You'll find variants with one or other of those meanings all derived from latin in a number of other languages too, e.g. "brev" in Norwegian (letter).
I can't see the page at the moment (getting the No digest yet).
I made a thing[0] that splits stories by day without mixing old popular with new stories. That helped cut down my HN visits to a few times per day. [I had originally made it to list all stories on one page and load story links at stops in a subway/metro commute.]
What I'm finding now is that there's too much noise at the top and what I really want to see are the stories not upvoted by mainstream/populist interests--if anyone knows a solution to that, please share.
[0] https://hackerer.news/
> Hackerbrief
> No digest yet. Trigger `GET /api/cron/digest`.
> GET https://hackerbrief.vercel.app/api/cron/digest
> 401 Unauthorized
hmm
Same on Firefox desktop.
Same
Same. At least at this moment. iPad.
I think the concept is great, I'd love something like this even more broadly, sort of a daily "customizable" newspaper. The issue I see is that it's a bit... bland? Obviously you're doing this with AI and there's no other way to do it, but one of the main reasons why something like HN has stayed relevant for this long is its variety: front page stories often have remarkable diversity, not only in topics and content, but also in tone and writing style. I feel a digest like this one flattens everything more than I'd like.
> Obviously you're doing this with AI and there's no other way to do it
What do you mean "no other way to do it"? Traditionally these sort of things been curated, by humans who read and make judgements, how is that not another way to do it? Probably would solve the whole "bit... bland?" problem to, given the right curator.
Probably no sustainable pays-the-bills way to do it, though I would love to be proven wrong by a curator who happens to match my preferences.
On the other hand, the HN front page is already the result of collective curation.
I agree that this is likely to flatten out the depth of comments I come here for. It's also hard to get a brief that is tailored to the subset of posts you might actually be interested in.
The approach I tried was to rely mainly on what comments I've upvoted, have the AI look at those comments and gather context from the article/link and the parent comment chain, then give me a "here's what you learned yesterday" brief.
I had plans to add some memory to mention related things from recent weeks. Relying mainly on being able to visually code all this with n8n, and never quite got it working.

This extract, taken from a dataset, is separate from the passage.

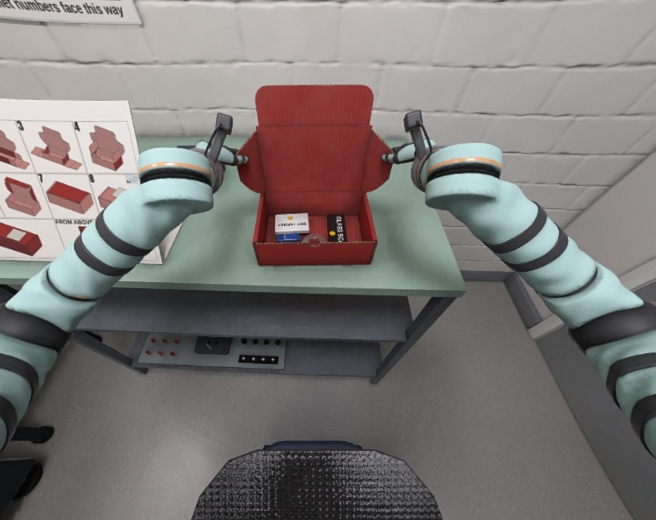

Not a perfect solution but I wonder if asking the LLM to preserve style when summarizing works well. I will have to try that. Because they do indeed otherwise default to bland slop style.
https://www.hndigest.com/
http://www.daemonology.net/hn-daily/
I would have appreciated a sarcastic summary like http://n-gate.com/hackernews/
They've been dead for ages haven't they?
We dont do "top-posts" but we do most Game posts in case you are insterested :)
https://hnarcade.com
? This has been done before, plus apps like Harmonic support Best by X hrs. Do people love re-inventing the wheel before googling "drive car from A to B"?
Oh relax. Let people make things. It's okay to have more than one take on an idea.

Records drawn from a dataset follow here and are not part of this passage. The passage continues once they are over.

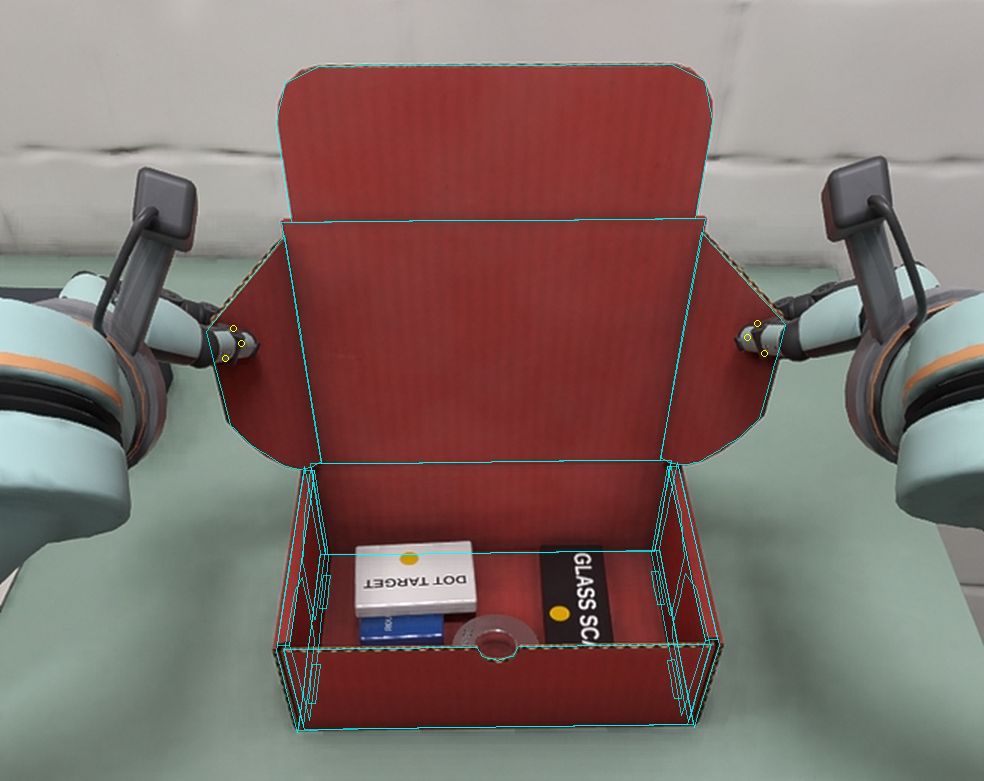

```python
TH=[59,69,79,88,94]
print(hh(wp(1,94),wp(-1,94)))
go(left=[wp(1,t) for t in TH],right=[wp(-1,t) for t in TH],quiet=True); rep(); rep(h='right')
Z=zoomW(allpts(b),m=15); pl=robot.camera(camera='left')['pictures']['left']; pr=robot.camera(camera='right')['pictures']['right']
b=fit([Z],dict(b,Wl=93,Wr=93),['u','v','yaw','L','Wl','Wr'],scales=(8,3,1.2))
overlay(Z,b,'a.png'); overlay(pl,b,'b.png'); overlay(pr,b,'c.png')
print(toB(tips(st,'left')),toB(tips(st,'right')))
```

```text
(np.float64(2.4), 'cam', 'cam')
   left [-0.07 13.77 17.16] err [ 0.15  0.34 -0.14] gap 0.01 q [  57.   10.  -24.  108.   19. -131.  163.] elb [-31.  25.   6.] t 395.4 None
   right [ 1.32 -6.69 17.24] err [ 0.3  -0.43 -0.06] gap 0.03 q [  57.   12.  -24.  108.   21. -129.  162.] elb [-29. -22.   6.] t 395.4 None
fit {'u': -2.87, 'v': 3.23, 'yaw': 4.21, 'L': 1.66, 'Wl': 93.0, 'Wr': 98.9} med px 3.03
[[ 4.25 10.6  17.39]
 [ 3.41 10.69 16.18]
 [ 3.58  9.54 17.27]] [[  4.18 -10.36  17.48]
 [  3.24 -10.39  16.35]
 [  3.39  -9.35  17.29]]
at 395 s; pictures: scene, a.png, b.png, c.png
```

Nice! Would be great to also get a summary of the comments.
Am I being fair when I immediately categorize anything as a summary as a data dump from an AI?
HN already has these features...
Active:
https://news.ycombinator.com/active
Highlights:
https://news.ycombinator.com/highlights
"Hackerbrief" means "hacker letter" in German.

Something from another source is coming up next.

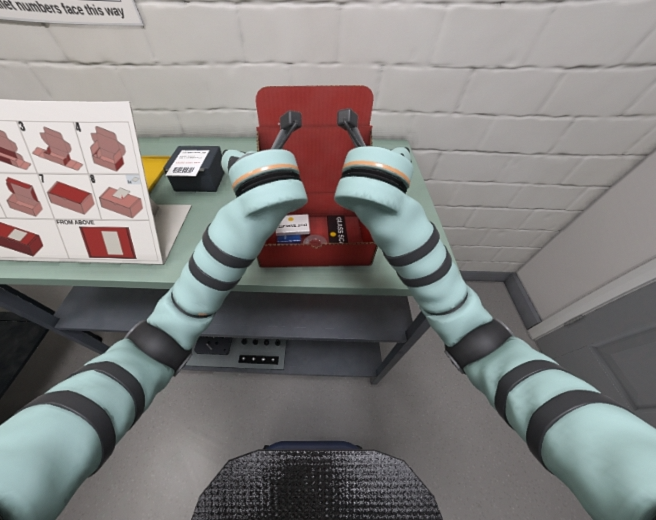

"brief" also has a similar meaning in English, in (several) alternative meanings of "brief" to mean a precis, summary, position paper of various kinds. Both are derived from latin breve/brevis - "short".
You'll find variants with one or other of those meanings all derived from latin in a number of other languages too, e.g. "brev" in Norwegian (letter).
Oh yeah! I was also really confused at first haha.